Thanks for the update. So good for prototyping, but not stable. When something is printed in Formlabs Flexible, do you notice a hardening within a few days too?

Flexible doesn’t really harden, but it’s a weird consistency. A stale gummy bear is as close as I can imagine to describe it. I’m assuming that part of what was being photo-reacted was still undercured, and that it continued to cure, getting stiffer. I’m thinking more Flexible, but not 100% Flexible, might be better. We’ll see…

I think that should provide good results. Tough is similar to flexible but resists shearing much better. Would Tufflex-33 still work for your snap-fit assembly or does it recover too slowly even for that?

I don’t post cure my clear parts (not a controlled post cure that is) but they do get brittle over 24 hours. I had been using a part with a press-fit assembly with a machined PC part and within the same day of post processing the press fit works wonderfully, a day later, every single one broke on me. I always assume this was due to post curing via ambient light but there might actually be some property change over time that isn’t cure related. I wish I had a three point bend tester to investigate, I suppose I could fudge my own.

Lastly I wonder how the post cure affects the flexible resin within the mixture. AFAIK a post cure is required on tough but only recommended on flexible to remove the tacky surface feel of the uncured resin (water submersion highly recommended) In my own experiments I accidentally baked a flexible part under a production UV flood until it was yellowed and lost some of its flexibility. This happened surprisingly fast.
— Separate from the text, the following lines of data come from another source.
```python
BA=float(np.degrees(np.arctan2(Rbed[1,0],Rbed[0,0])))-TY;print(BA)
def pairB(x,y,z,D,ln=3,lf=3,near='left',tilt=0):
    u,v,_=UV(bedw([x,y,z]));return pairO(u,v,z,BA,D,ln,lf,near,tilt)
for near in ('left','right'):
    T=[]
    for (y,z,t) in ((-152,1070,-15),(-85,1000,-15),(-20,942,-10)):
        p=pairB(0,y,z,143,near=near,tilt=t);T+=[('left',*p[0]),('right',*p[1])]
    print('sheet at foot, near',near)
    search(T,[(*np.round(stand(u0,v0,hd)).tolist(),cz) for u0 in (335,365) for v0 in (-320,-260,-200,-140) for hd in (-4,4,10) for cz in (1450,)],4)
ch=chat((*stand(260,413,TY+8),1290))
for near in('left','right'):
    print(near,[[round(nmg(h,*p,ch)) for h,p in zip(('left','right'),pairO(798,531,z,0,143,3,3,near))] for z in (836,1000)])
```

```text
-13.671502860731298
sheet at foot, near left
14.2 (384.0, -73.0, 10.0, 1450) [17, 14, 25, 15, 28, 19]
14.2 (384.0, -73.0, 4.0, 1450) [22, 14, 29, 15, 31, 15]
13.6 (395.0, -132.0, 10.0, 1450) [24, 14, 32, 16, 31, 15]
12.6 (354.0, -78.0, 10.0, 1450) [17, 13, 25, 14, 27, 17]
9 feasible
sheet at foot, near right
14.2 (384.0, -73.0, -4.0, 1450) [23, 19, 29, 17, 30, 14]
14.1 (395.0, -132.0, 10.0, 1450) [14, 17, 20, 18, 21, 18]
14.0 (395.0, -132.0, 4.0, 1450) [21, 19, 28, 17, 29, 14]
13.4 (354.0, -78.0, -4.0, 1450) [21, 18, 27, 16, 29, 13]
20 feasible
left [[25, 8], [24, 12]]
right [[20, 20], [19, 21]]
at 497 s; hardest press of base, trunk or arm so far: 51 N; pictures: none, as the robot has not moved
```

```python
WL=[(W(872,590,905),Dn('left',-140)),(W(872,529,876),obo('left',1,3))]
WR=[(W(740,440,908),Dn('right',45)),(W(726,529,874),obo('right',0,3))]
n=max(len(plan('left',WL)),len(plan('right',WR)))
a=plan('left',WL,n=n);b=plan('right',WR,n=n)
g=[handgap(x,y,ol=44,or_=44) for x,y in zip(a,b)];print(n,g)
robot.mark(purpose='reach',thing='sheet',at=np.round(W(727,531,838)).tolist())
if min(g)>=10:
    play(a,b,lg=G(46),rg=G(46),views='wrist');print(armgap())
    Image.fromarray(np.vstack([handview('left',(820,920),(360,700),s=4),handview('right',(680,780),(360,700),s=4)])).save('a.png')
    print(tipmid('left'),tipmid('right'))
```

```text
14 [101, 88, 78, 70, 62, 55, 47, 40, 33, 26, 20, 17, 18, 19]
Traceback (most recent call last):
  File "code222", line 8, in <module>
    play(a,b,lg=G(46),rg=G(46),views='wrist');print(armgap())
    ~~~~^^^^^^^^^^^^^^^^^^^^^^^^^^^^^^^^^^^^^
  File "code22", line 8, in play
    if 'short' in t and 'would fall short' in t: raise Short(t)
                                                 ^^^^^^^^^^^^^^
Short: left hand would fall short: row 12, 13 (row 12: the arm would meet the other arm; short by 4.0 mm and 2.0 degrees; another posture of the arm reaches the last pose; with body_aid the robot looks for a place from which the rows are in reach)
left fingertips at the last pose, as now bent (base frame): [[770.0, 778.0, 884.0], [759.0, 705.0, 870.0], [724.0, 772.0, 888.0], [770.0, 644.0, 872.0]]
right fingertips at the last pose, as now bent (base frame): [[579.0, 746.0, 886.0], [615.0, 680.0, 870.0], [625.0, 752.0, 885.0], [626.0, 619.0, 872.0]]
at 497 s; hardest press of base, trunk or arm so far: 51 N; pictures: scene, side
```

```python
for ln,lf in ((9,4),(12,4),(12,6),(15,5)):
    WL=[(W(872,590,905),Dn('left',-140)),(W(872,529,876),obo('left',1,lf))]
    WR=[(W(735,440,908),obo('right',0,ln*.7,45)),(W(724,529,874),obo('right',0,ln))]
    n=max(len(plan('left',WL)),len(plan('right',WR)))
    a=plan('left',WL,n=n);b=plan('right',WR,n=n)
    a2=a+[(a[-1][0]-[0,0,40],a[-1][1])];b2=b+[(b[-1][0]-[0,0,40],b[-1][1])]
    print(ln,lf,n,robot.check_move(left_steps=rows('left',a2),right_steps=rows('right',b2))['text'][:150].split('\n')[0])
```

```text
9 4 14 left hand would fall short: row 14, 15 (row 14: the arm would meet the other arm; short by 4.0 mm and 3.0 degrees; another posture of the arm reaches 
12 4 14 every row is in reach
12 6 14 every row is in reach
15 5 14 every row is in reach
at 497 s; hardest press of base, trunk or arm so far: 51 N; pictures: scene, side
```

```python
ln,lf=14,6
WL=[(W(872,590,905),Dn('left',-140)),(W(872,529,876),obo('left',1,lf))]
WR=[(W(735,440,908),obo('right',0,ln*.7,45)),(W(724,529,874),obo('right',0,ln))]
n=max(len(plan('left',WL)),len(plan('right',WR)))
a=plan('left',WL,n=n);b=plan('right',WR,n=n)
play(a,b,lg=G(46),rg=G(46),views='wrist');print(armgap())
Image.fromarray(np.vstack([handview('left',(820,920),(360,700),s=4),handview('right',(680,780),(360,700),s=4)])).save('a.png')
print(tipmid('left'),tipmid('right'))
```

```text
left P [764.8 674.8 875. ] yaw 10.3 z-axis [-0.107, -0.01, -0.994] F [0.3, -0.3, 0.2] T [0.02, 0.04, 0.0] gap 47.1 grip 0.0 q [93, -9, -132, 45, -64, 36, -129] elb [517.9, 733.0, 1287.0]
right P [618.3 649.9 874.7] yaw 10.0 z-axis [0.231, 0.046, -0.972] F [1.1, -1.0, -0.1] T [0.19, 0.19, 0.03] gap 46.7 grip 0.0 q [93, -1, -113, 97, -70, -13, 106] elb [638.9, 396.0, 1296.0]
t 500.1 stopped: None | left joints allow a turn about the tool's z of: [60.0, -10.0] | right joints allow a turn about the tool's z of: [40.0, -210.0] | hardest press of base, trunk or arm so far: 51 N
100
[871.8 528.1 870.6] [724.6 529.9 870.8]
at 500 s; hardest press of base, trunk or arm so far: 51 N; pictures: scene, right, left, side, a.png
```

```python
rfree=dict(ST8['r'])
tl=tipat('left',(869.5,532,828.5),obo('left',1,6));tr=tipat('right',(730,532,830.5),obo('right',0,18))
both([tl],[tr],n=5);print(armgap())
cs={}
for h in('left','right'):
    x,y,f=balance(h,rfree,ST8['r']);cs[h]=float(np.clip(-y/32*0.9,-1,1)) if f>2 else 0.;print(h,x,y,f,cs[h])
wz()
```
Though if this is what you were running into with your property changes I would think it would have been stiff immediately after post cure.

Fascinating stuff, keep us updated. =]

No, the Clear/Tough @ 50% each (Tuff) works excellent for that. Clear was great, but as you know, it gets a bit too brittle. For most everything I’m doing, except for rubber parts or course, Tuff has been fantastic so far.

Since Tough and Tuff sound the same, we need a better name for this hybrid mix. Ideas?

I haven’t had the need to make the differentiation in spoken conversation so it doesn’t bother me much… How about DuraVis?

This brainstorming reminds me of plastics compounding companies naming their proprietary resins.

Hi guys

currently printing with 50/50 mix (tuff) but without heater.
I’ve done the mix without measuring by mixing the resins 50/50 directly in the tank.

after hour I will post the results, but for now the model looks with very good detail for 100 microns.